Dewa semisal menyebut dalam draft RUU HIP mengandung hal substansial yang harus diwaspadai, seperti potensi tafsir tunggal Pancasila oleh penguasa serta pelemahan pelembagaan yang menggawangi Pancasila itu sendiri.

“Ada banyak pasal krusial sebenarnya, seperti yang menguraikan definisi Manusia Pancasila dan Masyarakat Pancasila, kita khawatir keterbatasan teks di UU ini nantinya justru bisa dipergunakan secara otoriter. Tafsir tunggal atas Pancasila seperti itu juga bisa sangat mereduksi spiritnya sebagai Falsafah Dasar bernegara bangsa. Bisa jadi riset ilmiah tentang Pancasila ke depan justru akan menjadikan UU ini sebagai sumber primer yang mengurai definisi, sementara risalah utama dari para penggalinya seperti Bung Karno justru dilupakan,”kata Dewa.

Ia menambahkan, pasal yang menyebut Presiden adalah pemilik kekuasaan tertinggi dalam pembinaan ideologi Pancasila, serta salah satu tugas lembaga leading sectornya untuk mengevaluasi seluruh regulasi yang bertentangan dengan Pancasila tapi hanya sebatas berwenang memberikan laporan pada Presiden, rasanya perlu ditinjau ulang kalau tak ingin menjadikanya sia-sia.

Sementara Saddam menyoroti ruang kosong yang belum dimanfaatkan oleh unsur progresif untuk memberikan masukan daftar inventarisasi masalah yang bisa memajukan kualitas RUU HIP agar tidak menjadi blunder bagi langkah mewujudkan cita-cita mulia kemerdekaan Republik Indonesia.

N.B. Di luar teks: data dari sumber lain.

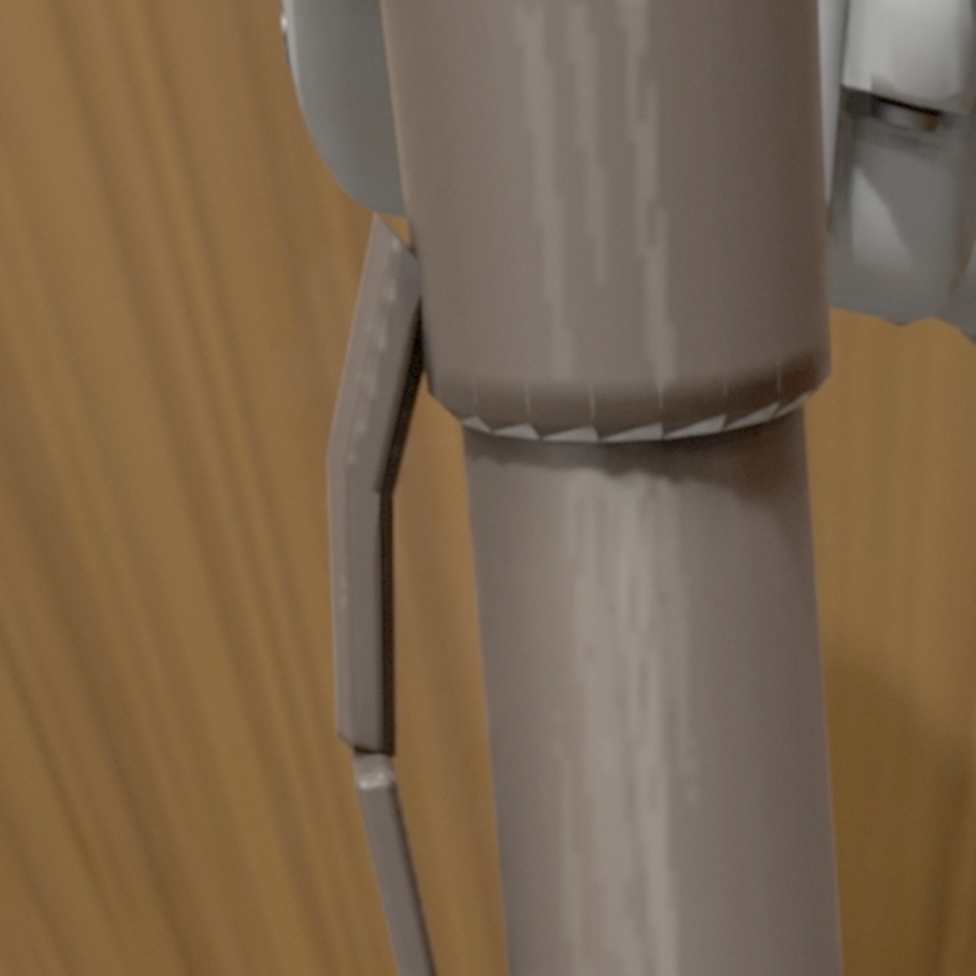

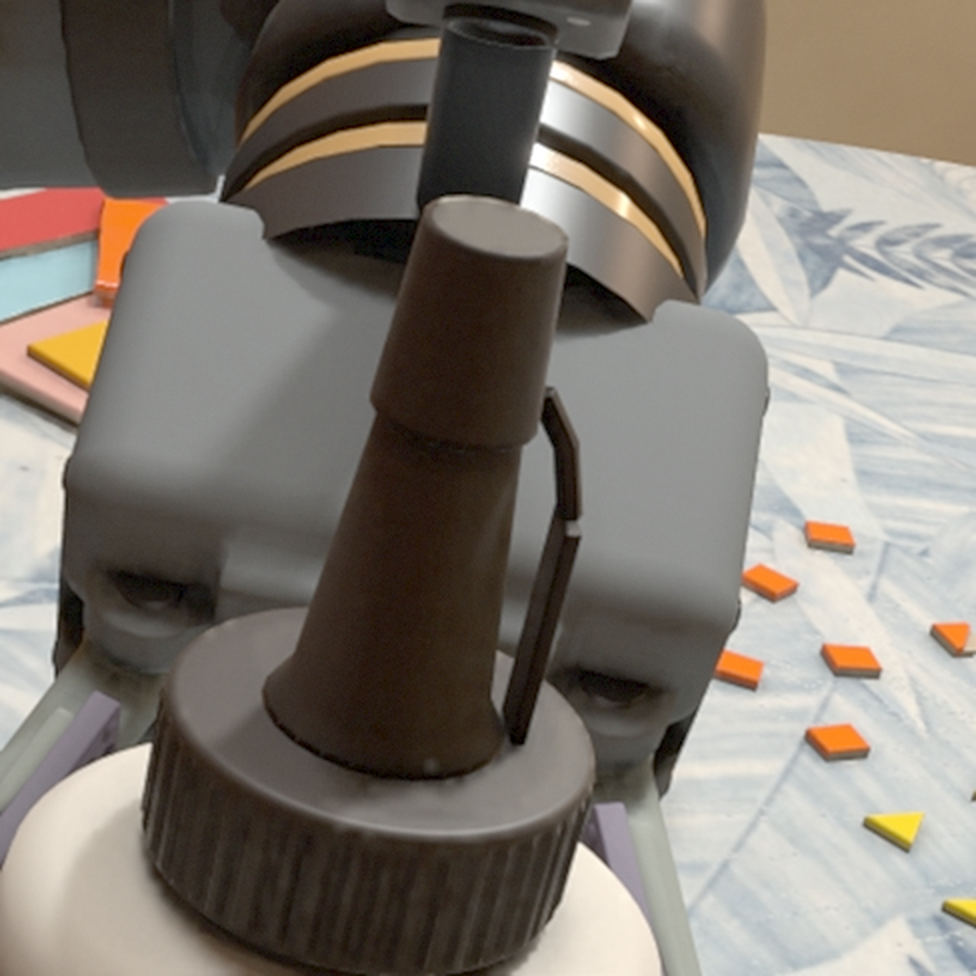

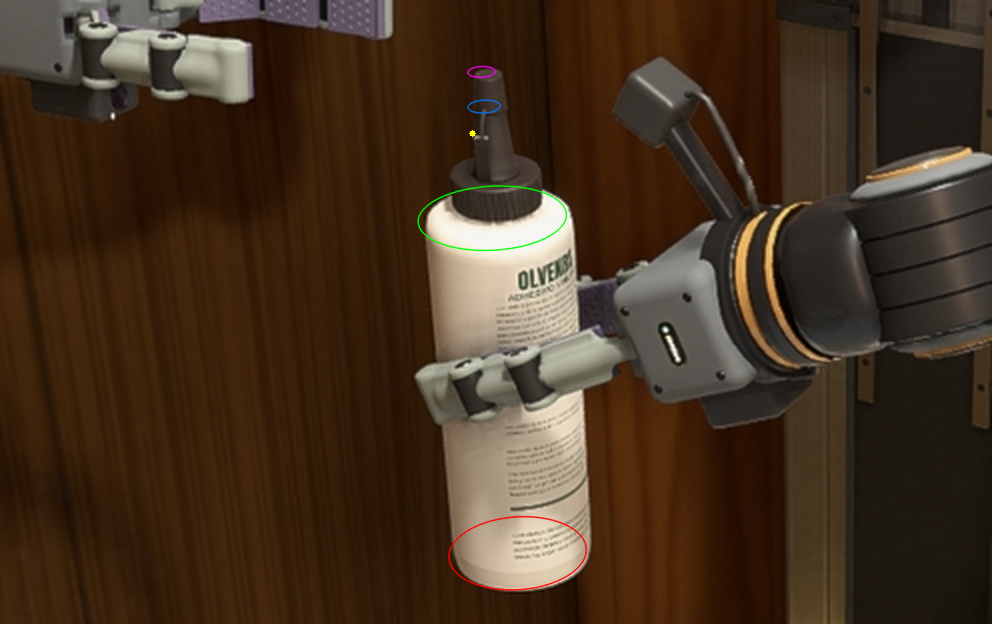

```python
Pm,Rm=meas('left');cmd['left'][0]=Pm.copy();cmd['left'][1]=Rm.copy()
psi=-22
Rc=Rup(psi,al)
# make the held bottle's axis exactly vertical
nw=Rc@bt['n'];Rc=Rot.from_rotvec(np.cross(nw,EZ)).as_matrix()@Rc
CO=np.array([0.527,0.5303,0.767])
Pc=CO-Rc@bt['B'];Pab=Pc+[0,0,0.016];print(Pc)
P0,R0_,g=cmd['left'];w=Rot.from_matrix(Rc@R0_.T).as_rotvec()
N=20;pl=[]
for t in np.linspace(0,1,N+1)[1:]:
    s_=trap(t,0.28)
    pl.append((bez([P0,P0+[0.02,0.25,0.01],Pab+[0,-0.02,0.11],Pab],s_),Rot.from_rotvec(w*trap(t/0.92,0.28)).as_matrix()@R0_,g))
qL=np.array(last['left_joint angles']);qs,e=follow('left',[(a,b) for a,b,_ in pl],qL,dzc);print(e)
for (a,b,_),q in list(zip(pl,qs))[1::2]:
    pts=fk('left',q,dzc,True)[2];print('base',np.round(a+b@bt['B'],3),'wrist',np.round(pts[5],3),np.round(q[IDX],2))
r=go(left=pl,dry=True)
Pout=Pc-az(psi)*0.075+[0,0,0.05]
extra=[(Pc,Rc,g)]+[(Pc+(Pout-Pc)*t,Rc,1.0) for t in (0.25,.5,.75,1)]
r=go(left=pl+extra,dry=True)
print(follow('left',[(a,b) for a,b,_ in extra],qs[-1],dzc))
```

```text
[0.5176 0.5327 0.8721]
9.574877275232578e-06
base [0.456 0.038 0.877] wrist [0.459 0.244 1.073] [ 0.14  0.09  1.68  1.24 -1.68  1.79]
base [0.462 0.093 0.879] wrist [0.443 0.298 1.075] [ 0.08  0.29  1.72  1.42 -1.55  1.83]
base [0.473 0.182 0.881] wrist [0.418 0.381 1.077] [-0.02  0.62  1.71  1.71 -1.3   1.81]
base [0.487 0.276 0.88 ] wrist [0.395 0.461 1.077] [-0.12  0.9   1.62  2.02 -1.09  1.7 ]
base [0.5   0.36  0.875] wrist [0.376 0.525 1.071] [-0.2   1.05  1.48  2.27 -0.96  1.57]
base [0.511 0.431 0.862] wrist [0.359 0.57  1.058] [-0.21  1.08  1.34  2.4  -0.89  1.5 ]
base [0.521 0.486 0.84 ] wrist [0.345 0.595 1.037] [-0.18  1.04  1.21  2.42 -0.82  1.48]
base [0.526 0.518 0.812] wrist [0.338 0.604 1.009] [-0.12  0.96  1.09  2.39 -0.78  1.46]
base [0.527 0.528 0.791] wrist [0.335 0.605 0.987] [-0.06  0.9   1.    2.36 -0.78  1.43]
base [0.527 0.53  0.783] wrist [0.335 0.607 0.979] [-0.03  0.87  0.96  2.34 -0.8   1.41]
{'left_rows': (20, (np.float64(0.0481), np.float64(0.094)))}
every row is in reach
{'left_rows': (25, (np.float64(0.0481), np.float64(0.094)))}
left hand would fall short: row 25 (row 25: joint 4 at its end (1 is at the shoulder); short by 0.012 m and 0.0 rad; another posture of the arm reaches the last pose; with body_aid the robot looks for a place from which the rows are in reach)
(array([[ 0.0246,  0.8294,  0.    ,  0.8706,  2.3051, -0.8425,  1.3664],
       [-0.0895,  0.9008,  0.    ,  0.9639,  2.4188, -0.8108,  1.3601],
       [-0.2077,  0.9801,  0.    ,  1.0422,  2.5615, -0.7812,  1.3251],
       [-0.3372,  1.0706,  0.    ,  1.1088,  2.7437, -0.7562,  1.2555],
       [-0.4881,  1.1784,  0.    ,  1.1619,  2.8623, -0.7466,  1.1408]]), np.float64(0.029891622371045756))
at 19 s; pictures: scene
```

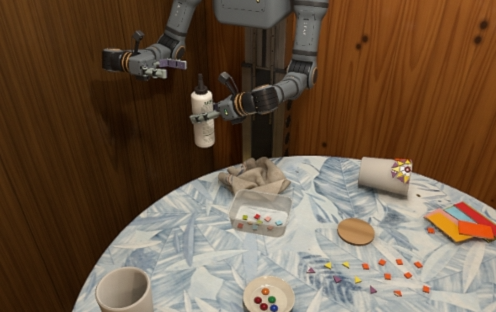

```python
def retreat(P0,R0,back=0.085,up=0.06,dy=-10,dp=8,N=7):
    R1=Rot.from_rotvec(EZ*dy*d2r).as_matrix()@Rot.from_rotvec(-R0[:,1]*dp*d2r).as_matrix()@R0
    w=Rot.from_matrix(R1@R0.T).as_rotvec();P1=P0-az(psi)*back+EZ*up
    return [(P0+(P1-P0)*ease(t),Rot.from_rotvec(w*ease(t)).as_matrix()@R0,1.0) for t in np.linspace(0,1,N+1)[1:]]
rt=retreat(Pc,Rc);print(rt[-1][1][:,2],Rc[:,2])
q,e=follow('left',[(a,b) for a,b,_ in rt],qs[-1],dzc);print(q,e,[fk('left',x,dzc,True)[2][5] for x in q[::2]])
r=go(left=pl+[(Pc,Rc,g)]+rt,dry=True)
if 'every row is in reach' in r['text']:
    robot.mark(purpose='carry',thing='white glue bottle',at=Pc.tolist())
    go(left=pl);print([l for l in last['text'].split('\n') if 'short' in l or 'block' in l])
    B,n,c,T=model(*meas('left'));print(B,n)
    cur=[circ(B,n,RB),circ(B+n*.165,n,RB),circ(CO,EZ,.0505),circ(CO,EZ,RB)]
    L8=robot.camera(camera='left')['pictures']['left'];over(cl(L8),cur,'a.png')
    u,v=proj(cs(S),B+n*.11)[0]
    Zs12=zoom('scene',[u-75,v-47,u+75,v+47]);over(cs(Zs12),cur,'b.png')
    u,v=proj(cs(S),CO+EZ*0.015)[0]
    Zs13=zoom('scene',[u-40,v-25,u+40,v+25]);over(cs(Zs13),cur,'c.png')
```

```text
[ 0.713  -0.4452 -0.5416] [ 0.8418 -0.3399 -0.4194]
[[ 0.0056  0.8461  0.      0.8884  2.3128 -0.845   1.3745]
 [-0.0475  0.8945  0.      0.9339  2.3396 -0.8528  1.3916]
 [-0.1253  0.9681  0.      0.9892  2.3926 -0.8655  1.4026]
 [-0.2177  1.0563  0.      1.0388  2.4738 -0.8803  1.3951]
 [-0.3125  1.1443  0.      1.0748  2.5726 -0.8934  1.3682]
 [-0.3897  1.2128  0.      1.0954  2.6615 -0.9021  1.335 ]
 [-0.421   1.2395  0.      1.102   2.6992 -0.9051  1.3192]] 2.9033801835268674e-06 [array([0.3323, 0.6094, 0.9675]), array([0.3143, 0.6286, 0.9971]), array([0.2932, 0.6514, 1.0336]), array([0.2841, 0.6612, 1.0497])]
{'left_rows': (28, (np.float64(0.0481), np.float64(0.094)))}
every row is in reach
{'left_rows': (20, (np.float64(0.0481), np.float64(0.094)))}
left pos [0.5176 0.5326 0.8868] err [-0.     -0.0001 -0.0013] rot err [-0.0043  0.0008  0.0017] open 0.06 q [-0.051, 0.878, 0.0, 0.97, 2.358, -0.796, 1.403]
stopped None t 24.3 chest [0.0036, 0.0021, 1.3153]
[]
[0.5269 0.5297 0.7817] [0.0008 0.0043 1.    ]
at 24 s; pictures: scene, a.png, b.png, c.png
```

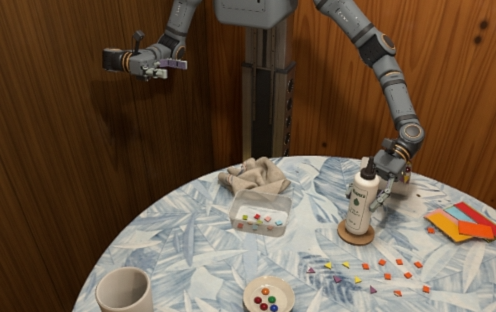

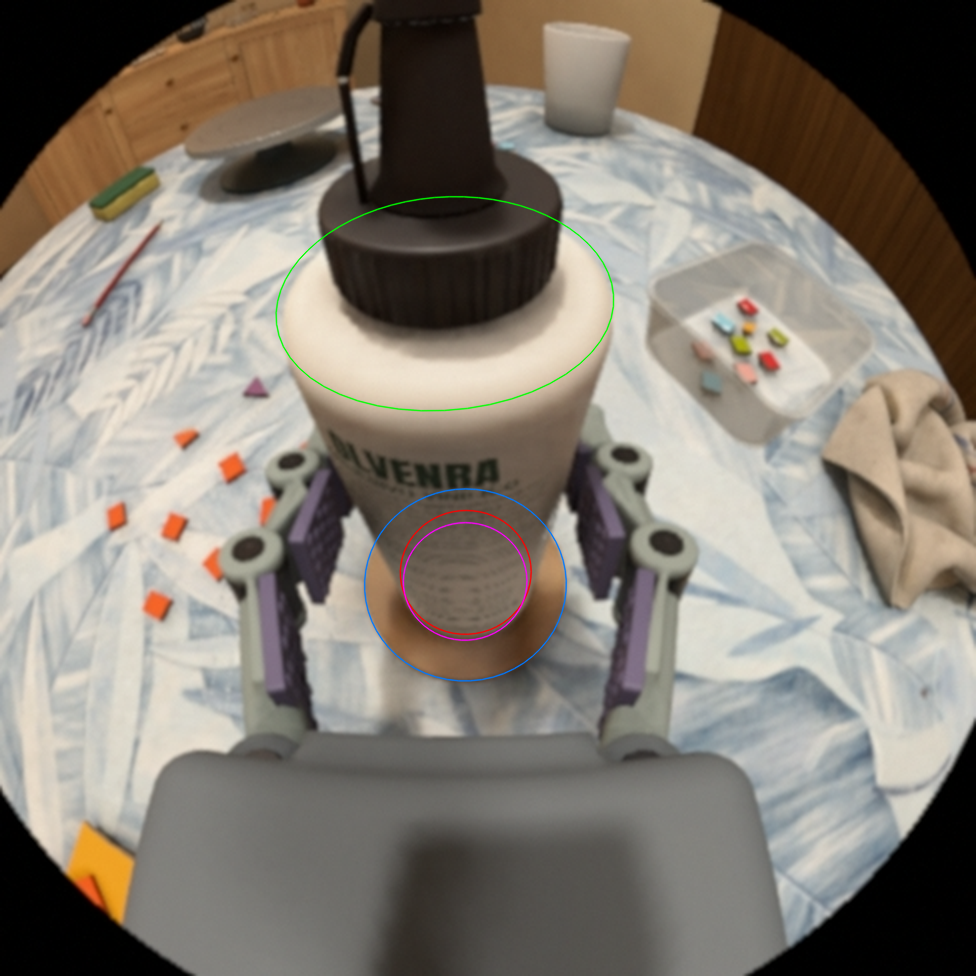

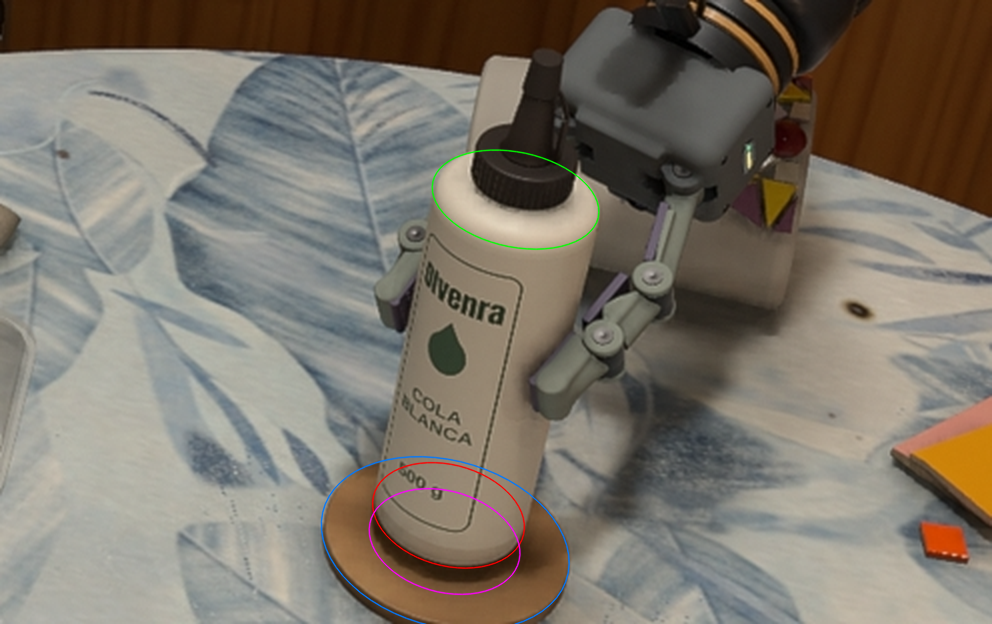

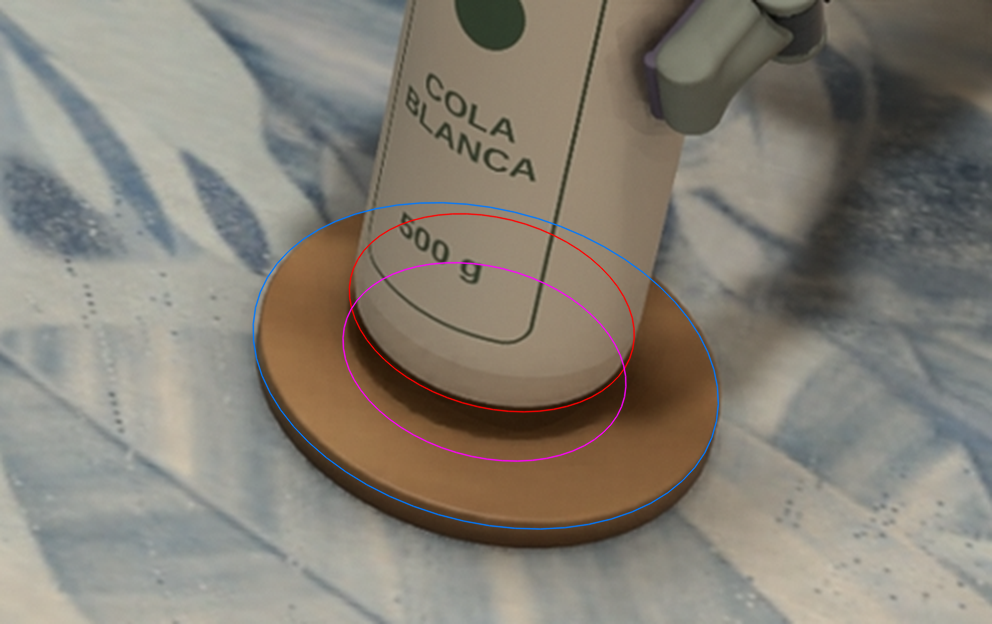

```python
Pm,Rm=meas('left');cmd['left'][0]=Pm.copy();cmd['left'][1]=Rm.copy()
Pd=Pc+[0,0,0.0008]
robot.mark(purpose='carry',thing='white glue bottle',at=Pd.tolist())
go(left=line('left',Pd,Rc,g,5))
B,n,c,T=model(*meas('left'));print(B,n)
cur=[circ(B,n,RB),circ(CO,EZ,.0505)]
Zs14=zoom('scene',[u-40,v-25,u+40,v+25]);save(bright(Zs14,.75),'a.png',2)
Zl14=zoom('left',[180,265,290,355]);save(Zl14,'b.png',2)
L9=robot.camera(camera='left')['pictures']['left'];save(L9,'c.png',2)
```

“Pasal 7 yang diributkan karena memunculkan kembali frasa ekasila dan trisila memang tidak tepat karena secara konstitusional yang disepakati adalah Pancasila, tapi RUU ini juga memiliki urgensi yang tinggi karena ada gejala amnesia kebangsaan yang harus diwaspadai bersama. Survey-survey yang muncul dalam dua dekade pasca reformasi dengan terang menunjukan betapa Pancasila sebagai pandangan hidup kian meluntur, baik dalam keseharian warga dan penyelenggara negara, maupun dari kebijakan dan regulasi yang terus terbit dengan mengabaikan kemaslahatan bersama,” ucap Saddam.

Penolakan atas RUU ini kiranya tidaklah bijak, polemik yang muncul belakangan ini semestinya justru diperkaya lagi oleh pandangan dari spektrum masyarakat yang lebih luas, agar tidak menyempit dan menyimpang dari substansi.

“Seperti diamanatkan UU Nomor 12 tahun 2011 disebutkan asas keterbukaan dalam pembentukan undang-undang, maka semestinya di fase ini unsur-unsur publik yang punya kejelian dan visi kebangsaan yang lebih substantif jangan berdiam diri. Mari kawal bersama,RUU ini agar bisa menjadi dasar bagi pelaksanaan pembinaan ideologi Pancasila yang tepat guna,” pungkasnya.